The Efficacy of Periarticular Multimodal Drug Infiltration in Total Hip ArthroplastyBusch, Constant, A., MB, BS, BSc (Hons), FRCS (Eng), FRCS (Tr and Orth)1; Whitehouse, Michael, R., MB, ChB, BSc (Hons), MSc (Orth Eng), MRCS (Eng)2, a; Shore, Benjamin, J., MD3; MacDonald, Steven, J., MD, FRCSC3; McCalden, Richard, W., MD, MPhil (Edin), FRCSC3; Bourne, Robert, B., MD, FRCSC3
Background Patient-controlled analgesia is a widely used and effective method of controlling pain after THA. This method is associated with substantial undesirable side effects.

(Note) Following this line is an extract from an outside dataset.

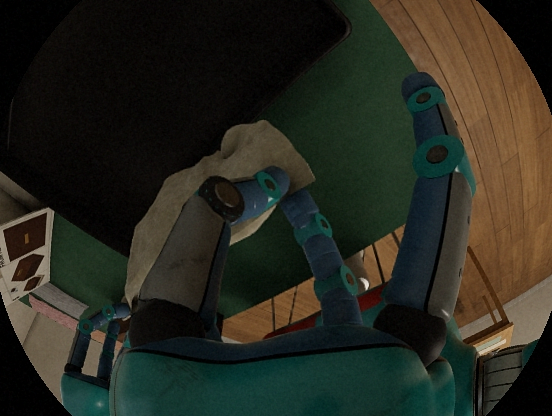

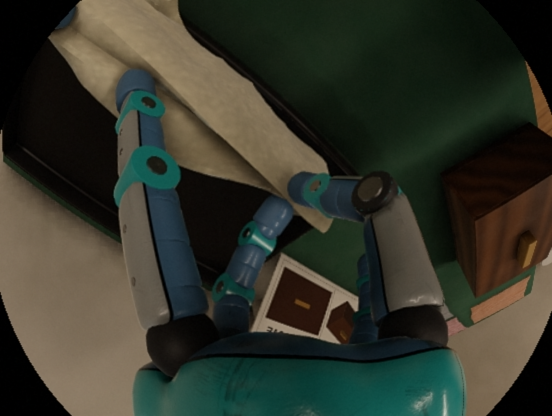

Local infiltration has been introduced in an attempt to reduce opioid requirements postoperatively, but its ability to reduce pain without complications is still questioned.
Questions/Purposes We evaluated patient-controlled analgesia use, pain and satisfaction scores, complication rates, and ropivacaine levels associated with the use of periarticular multimodal drug infiltration in THA.

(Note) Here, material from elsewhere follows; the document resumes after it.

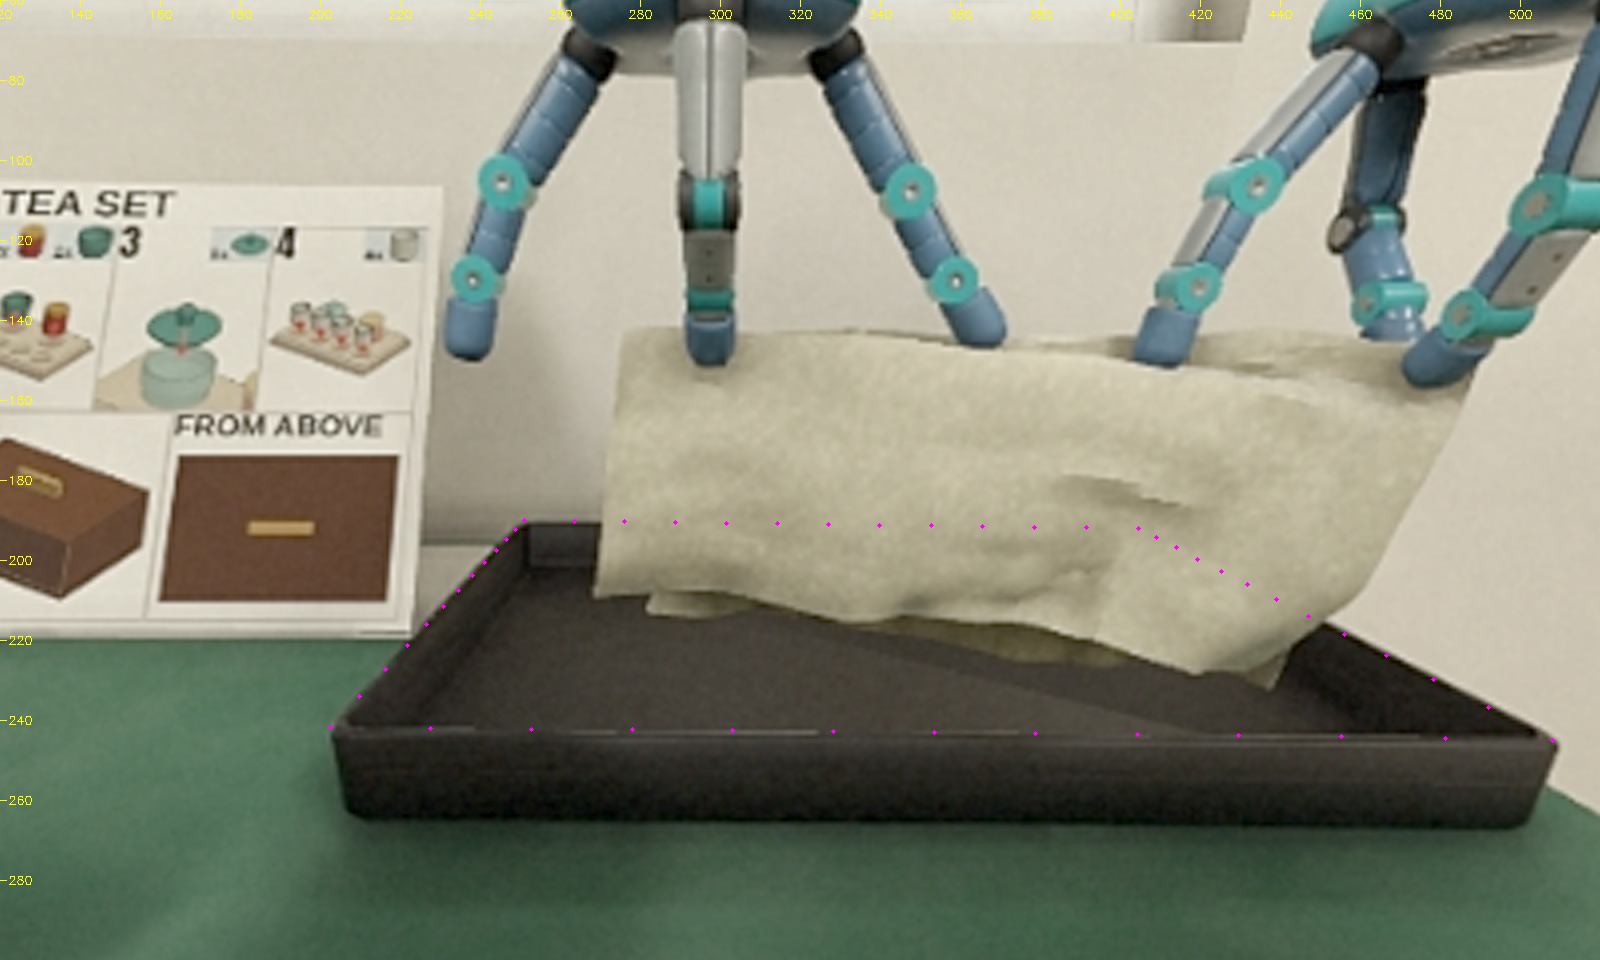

Patients and Methods We randomized 64 patients undergoing THA to receive a periarticular intraoperative multimodal drug injection or to receive no injection. All patients received patient-controlled analgesia for 24 hours after surgery. The final assessment was at 6 weeks.
Results Patients receiving the periarticular injection used less patient-controlled analgesia 6 hours postoperatively. The 24-hour patient-controlled analgesia requirement postsurgery also was less. The visual analog scale score for pain on activity in the postanesthetic care unit was less for patients who received an injection. The visual analog scale satisfaction score was similar in the two groups throughout the followup period. Recorded unbound ropivacaine levels were 2.5 times lower than toxic levels.
Conclusions Periarticular intraoperative injection with multimodal drugs can reduce postoperative patient-controlled analgesia requirements and pain on activity in patients undergoing THA with no apparent increase in risk.
Level of Evidence Level I, therapeutic study. See the guidelines online for a complete description of level of evidence.